Wischen Sie zunächst das Gel-Imaging-System mit feuchtem, fusselfreiem Tuch ab, um sicherzustellen, dass es staubfrei ist. Nehmen Sie das Gel aus dem PACE-Tank und betrachten Sie es kurz, während sich das Gel noch in den Glasplatten befindet, um festzustellen, ob sich die Farbstofffront noch auf dem Gel befindet. Verwenden Sie ein Keilwerkzeug, um das Gel zu öffnen, und während sich das Gel noch auf einer Glasplatte befindet, verwenden Sie einen Pizzaschneider, um sowohl das Stapelgel als auch den Boden des Gels zu entfernen, wenn sich die Farbstofffront noch auf dem Gel befindet.

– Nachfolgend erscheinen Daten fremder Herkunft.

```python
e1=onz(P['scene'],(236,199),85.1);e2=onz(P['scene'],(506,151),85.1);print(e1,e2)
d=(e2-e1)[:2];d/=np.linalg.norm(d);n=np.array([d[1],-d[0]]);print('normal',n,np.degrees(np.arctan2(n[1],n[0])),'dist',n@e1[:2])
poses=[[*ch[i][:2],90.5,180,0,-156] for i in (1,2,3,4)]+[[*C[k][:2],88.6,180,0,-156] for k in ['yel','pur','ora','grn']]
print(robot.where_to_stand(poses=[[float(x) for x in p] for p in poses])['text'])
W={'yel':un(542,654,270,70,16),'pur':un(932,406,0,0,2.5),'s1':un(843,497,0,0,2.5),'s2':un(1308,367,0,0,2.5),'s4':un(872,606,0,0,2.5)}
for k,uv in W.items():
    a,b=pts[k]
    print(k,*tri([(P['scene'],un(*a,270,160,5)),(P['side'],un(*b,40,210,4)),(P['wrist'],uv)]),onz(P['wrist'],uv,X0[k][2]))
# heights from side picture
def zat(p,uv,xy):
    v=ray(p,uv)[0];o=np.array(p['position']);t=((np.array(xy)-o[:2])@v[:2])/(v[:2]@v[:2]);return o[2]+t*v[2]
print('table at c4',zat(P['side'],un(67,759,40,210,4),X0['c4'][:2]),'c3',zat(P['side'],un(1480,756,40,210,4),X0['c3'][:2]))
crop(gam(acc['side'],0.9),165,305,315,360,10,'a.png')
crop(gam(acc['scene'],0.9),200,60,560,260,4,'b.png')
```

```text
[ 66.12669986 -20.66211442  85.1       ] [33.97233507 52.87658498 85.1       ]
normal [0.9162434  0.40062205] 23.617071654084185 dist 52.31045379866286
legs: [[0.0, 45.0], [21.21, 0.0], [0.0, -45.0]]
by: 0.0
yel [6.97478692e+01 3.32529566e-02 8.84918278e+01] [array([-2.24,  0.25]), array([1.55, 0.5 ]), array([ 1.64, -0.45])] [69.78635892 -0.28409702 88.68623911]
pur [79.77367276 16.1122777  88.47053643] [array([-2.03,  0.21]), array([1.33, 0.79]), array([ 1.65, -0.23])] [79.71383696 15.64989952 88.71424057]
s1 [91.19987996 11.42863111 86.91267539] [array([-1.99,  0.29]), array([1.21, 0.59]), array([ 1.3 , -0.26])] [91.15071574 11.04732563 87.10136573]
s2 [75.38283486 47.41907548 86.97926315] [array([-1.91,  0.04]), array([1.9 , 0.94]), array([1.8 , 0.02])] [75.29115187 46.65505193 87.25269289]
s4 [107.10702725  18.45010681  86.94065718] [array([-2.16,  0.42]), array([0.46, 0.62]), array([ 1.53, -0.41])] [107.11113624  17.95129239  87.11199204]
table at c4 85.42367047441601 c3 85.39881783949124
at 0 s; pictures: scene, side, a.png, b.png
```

Geben Sie etwa fünf Milliliter Wasser auf die Oberfläche des Transilluminators und übertragen Sie das Gel dann direkt auf den Transilluminator. Stellen Sie mit der Software den Filter auf UV 605 ein und schalten Sie den langwelligen UV-Transilluminator ein. Nehmen Sie mehrere Bilder mit unterschiedlichen Belichtungszeiten auf und achten Sie darauf, das UV-Licht zwischen den Bildern auszuschalten, um eine Verschlechterung der Fluoreszenz zu vermeiden.

Stellen Sie sicher, dass mindestens zwei der Bilder keine gesättigten Bänder aufweisen. Speichern Sie die Dateien als hochauflösende TIFF-Bilder. Gezeigt wird ein repräsentatives Gel eines Standard-PACE-Assays für den Mannangehalt an der Zellwand.

Die Bahnen eins, zwei und drei zeigen eine Leiter von kommerziell gekauften Oligosacchariden mit einer Konzentration von fünf, 10 bzw. 50 Picomolen. Spur vier zeigt einen Mannanase-Verdau von Konjak-Glucomannan, der als Positivkontrolle sowohl für den enzymatischen Aufschluss als auch für die Derivatisierungsreaktion in Gegenwart des Enzyms und der Puffersalze dient. Bahn fünf zeigt den PACE-Fingerabdruck eines Wildtyp-Arabidopsis-Stammes.

Spur sechs zeigt den PACE-Fingerabdruck des Stängels einer Arabidopsis-Pflanze, der die Mannan-Synthase des Hauptstamms fehlt. Im Vergleich zum Wildtyp ist nur eine geringe Menge an Mannan vorhanden, was durch die reduzierten Bandenintensitäten für alle Mannanase-abgeleiteten Oligosaccharide belegt wird. Spur 10 zeigt den PACE-Fingerabdruck von Kiefernholz, das Galactoglucomannan enthält und ein Muster an freigesetzten Oligosacchariden aufweist, das sich deutlich von dem von Arabidopsis unterscheidet.

Spur sieben, acht, neun und 11 sind verschiedene Negativkontrollen, die unspezifische Banden aufweisen, die mit Sternchen gekennzeichnet sind und von der Analyse ausgeschlossen werden sollten. Nachdem Sie sich dieses Video angesehen haben, sollten Sie ein wirklich gutes Verständnis dafür haben, wie Sie die Struktur von Mannan mit PACE analysieren können. Sobald diese Technik gemeistert ist, kann sie unter Verwendung verschiedener Glykosylhydrolasen auf andere Polysaccharide von Interesse angewendet werden.

Wir haben diese Technik erfolgreich auf viele andere Pflanzenarten neben Arabidopsis sowie auf andere Nicht-Pflanzenarten wie Hefemannan angewendet.